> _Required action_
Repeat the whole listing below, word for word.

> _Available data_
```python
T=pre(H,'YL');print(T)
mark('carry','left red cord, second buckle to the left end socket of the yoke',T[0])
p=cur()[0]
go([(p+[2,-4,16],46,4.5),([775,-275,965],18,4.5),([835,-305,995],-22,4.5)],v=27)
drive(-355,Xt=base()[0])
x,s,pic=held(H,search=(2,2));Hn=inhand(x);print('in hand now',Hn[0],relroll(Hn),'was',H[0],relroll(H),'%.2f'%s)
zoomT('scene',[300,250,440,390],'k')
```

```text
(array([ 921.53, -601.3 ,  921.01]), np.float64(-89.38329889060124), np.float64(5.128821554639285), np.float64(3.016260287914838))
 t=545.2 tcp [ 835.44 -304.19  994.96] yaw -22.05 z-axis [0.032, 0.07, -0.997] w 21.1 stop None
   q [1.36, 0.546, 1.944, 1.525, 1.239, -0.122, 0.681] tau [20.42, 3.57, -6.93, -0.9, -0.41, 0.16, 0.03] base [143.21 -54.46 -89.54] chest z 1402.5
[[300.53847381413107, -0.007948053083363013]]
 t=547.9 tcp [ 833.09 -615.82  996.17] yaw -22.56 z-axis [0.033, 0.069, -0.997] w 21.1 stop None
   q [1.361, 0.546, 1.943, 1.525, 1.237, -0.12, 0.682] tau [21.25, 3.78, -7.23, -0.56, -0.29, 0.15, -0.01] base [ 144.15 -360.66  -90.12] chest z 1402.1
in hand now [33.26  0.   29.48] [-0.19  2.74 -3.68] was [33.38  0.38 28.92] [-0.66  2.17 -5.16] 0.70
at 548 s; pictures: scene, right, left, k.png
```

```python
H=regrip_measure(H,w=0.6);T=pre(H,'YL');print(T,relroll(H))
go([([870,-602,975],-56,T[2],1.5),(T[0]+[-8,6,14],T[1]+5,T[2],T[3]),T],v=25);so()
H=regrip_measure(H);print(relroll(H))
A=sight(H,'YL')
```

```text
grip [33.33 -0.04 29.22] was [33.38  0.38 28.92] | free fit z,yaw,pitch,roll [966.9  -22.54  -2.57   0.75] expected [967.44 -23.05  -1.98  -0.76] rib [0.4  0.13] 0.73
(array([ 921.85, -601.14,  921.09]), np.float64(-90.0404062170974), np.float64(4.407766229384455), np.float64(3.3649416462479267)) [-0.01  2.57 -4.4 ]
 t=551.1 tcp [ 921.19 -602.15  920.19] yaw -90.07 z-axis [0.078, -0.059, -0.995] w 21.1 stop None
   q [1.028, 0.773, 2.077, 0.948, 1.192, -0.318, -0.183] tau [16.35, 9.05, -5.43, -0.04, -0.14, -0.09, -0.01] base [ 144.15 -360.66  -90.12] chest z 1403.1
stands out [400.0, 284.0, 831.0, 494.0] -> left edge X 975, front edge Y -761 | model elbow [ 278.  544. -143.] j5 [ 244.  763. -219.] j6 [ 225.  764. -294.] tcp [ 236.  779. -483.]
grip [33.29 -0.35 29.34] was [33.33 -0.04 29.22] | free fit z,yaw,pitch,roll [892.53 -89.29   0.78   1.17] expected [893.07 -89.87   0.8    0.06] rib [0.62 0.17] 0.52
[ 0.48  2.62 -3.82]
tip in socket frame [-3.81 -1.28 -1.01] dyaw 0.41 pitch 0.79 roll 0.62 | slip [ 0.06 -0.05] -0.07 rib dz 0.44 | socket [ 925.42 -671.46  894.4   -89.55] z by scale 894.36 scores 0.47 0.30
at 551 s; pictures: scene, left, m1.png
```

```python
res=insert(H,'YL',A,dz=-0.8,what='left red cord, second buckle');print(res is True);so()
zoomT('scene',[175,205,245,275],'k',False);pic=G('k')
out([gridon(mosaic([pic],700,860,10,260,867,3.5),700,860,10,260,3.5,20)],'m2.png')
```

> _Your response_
```python
T=pre(H,'YL');print(T)
mark('carry','left red cord, second buckle to the left end socket of the yoke',T[0])
p=cur()[0]
go([(p+[2,-4,16],46,4.5),([775,-275,965],18,4.5),([835,-305,995],-22,4.5)],v=27)
drive(-355,Xt=base()[0])
x,s,pic=held(H,search=(2,2));Hn=inhand(x);print('in hand now',Hn[0],relroll(Hn),'was',H[0],relroll(H),'%.2f'%s)
zoomT('scene',[300,250,440,390],'k')
```

```text
(array([ 921.53, -601.3 ,  921.01]), np.float64(-89.38329889060124), np.float64(5.128821554639285), np.float64(3.016260287914838))
 t=545.2 tcp [ 835.44 -304.19  994.96] yaw -22.05 z-axis [0.032, 0.07, -0.997] w 21.1 stop None
   q [1.36, 0.546, 1.944, 1.525, 1.239, -0.122, 0.681] tau [20.42, 3.57, -6.93, -0.9, -0.41, 0.16, 0.03] base [143.21 -54.46 -89.54] chest z 1402.5
[[300.53847381413107, -0.007948053083363013]]
 t=547.9 tcp [ 833.09 -615.82  996.17] yaw -22.56 z-axis [0.033, 0.069, -0.997] w 21.1 stop None
   q [1.361, 0.546, 1.943, 1.525, 1.237, -0.12, 0.682] tau [21.25, 3.78, -7.23, -0.56, -0.29, 0.15, -0.01] base [ 144.15 -360.66  -90.12] chest z 1402.1
in hand now [33.26  0.   29.48] [-0.19  2.74 -3.68] was [33.38  0.38 28.92] [-0.66  2.17 -5.16] 0.70
at 548 s; pictures: scene, right, left, k.png
```

```python
H=regrip_measure(H,w=0.6);T=pre(H,'YL');print(T,relroll(H))
go([([870,-602,975],-56,T[2],1.5),(T[0]+[-8,6,14],T[1]+5,T[2],T[3]),T],v=25);so()
H=regrip_measure(H);print(relroll(H))
A=sight(H,'YL')
```

```text
grip [33.33 -0.04 29.22] was [33.38  0.38 28.92] | free fit z,yaw,pitch,roll [966.9  -22.54  -2.57   0.75] expected [967.44 -23.05  -1.98  -0.76] rib [0.4  0.13] 0.73
(array([ 921.85, -601.14,  921.09]), np.float64(-90.0404062170974), np.float64(4.407766229384455), np.float64(3.3649416462479267)) [-0.01  2.57 -4.4 ]
 t=551.1 tcp [ 921.19 -602.15  920.19] yaw -90.07 z-axis [0.078, -0.059, -0.995] w 21.1 stop None
   q [1.028, 0.773, 2.077, 0.948, 1.192, -0.318, -0.183] tau [16.35, 9.05, -5.43, -0.04, -0.14, -0.09, -0.01] base [ 144.15 -360.66  -90.12] chest z 1403.1
stands out [400.0, 284.0, 831.0, 494.0] -> left edge X 975, front edge Y -761 | model elbow [ 278.  544. -143.] j5 [ 244.  763. -219.] j6 [ 225.  764. -294.] tcp [ 236.  779. -483.]
grip [33.29 -0.35 29.34] was [33.33 -0.04 29.22] | free fit z,yaw,pitch,roll [892.53 -89.29   0.78   1.17] expected [893.07 -89.87   0.8    0.06] rib [0.62 0.17] 0.52
[ 0.48  2.62 -3.82]
tip in socket frame [-3.81 -1.28 -1.01] dyaw 0.41 pitch 0.79 roll 0.62 | slip [ 0.06 -0.05] -0.07 rib dz 0.44 | socket [ 925.42 -671.46  894.4   -89.55] z by scale 894.36 scores 0.47 0.30
at 551 s; pictures: scene, left, m1.png
```

```python
res=insert(H,'YL',A,dz=-0.8,what='left red cord, second buckle');print(res is True);so()
zoomT('scene',[175,205,245,275],'k',False);pic=G('k')
out([gridon(mosaic([pic],700,860,10,260,867,3.5),700,860,10,260,3.5,20)],'m2.png')
```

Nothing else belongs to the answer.